I drive every day. To work five days out of the week, and on my days off I typically force myself to go grocery shopping or drive to Circle K. Despite driving every day, the terror of driving remains. It’s there when road conditions are top notch and intensifies if its raining or snowing.

Shouldn’t constant exposure result in a reduction and eventual extinction of this response?

As has been the case lately, I’d also been thinking how I really need to get a better-paying job, hopefully one closer to my apartment and which does not require driving down a long, dark, deer-infested stretch of road every workday.

I’m usually reactive, not proactive, so this is not going well for me. I feel the anxiety swelling in me. Which does not make me eager to stop smoking weed, which would be a good idea as many if not most decent jobs are going to require a drug screening.

Which, I must say, is not only fucking stupid, but unethical in my view. This is my body, what business is it of yours what I do with it? Judge me on my behavior, on my work ethic, not my body chemistry.

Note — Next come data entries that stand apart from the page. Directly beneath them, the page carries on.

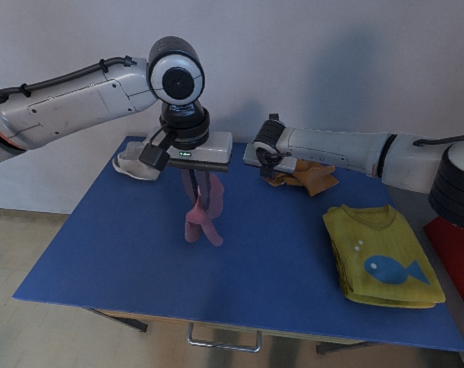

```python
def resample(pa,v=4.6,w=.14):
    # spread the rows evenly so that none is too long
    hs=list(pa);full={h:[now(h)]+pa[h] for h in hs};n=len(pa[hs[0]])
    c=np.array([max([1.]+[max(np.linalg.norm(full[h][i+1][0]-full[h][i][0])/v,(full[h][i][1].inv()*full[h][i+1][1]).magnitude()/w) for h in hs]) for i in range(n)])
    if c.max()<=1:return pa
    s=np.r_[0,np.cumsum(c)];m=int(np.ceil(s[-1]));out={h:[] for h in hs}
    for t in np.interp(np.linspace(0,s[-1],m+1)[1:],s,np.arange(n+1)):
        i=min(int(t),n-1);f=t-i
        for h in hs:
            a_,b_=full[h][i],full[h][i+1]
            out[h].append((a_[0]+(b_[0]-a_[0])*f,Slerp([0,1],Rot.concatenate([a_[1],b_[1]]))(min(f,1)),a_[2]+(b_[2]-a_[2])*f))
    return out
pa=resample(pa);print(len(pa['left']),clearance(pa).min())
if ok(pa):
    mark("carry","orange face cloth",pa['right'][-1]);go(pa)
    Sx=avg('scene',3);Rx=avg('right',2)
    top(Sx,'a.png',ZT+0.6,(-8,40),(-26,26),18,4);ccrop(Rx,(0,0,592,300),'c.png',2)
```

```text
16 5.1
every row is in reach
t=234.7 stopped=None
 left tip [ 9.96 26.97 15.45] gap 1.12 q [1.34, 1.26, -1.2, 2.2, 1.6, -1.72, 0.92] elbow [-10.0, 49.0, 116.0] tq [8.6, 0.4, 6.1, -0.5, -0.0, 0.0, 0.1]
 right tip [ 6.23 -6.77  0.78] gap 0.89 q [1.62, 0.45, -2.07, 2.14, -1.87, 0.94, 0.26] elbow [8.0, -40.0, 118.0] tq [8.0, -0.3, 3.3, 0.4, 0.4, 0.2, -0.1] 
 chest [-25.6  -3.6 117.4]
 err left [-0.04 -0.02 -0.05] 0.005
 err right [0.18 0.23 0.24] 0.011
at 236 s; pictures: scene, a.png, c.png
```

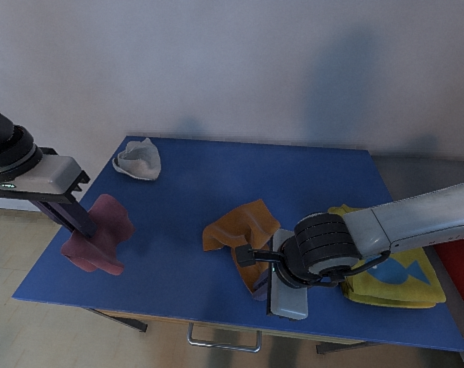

I’ve considered (as I do chronically) getting back on antidepressants again so the anxiety doesn’t triple upon stopping the weed, as prescription pharmaceuticals should get a pass on such tests.

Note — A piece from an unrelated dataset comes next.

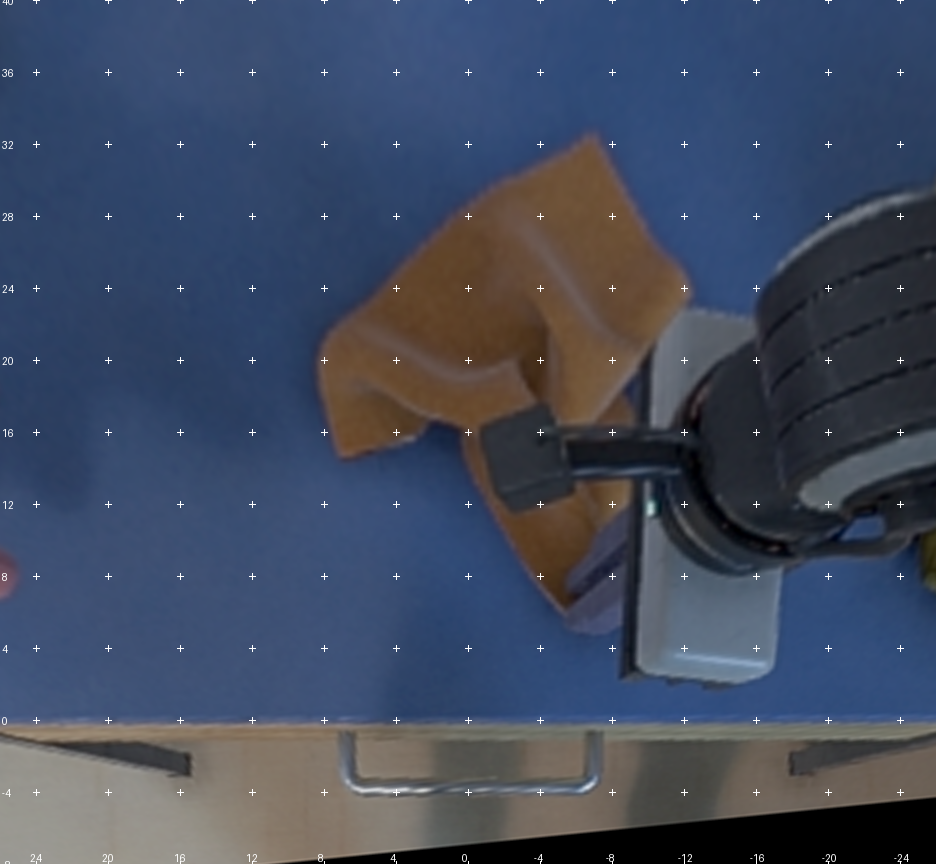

I also wondered if I might be able to get prescribed marijuana for my anxiety and depression. Though this seems incredibly unlikely, it would solve at least one potential problem.

Especially after my withdrawal symptoms from hell when I tried to ween myself off of Effexor XR some years back, I certainly trust weed more than the aforementioned prescription pharmaceuticals.

But its just a comforting fucking fantasy.

And why is it that every time you take an illicit drug, or the legal drug alcohol, people say you’re masking the problem, but every time a psychiatrist gives you a prescription for a drug its considered treatment?

And why are psychiatrists the only legal drug dealers?

I was also feeling bad because I’d failed to respond to Moe’s texts this morning. He had gotten a job at Amazon and wanted me to get a job there, too, as you start out making four dollars more an hour than I’m making at my present job after sixteen years of service. The issue is that I wanted to find a job that was closer and better paying, and while this job was clearly better paying, it was about double the distance I took to work every day, and just as the Winter season is approaching, no less.

Despite the money, I just can’t bear that anxiety every day. Particularly if I have to stop smoking pot, which would be a necessity for this job.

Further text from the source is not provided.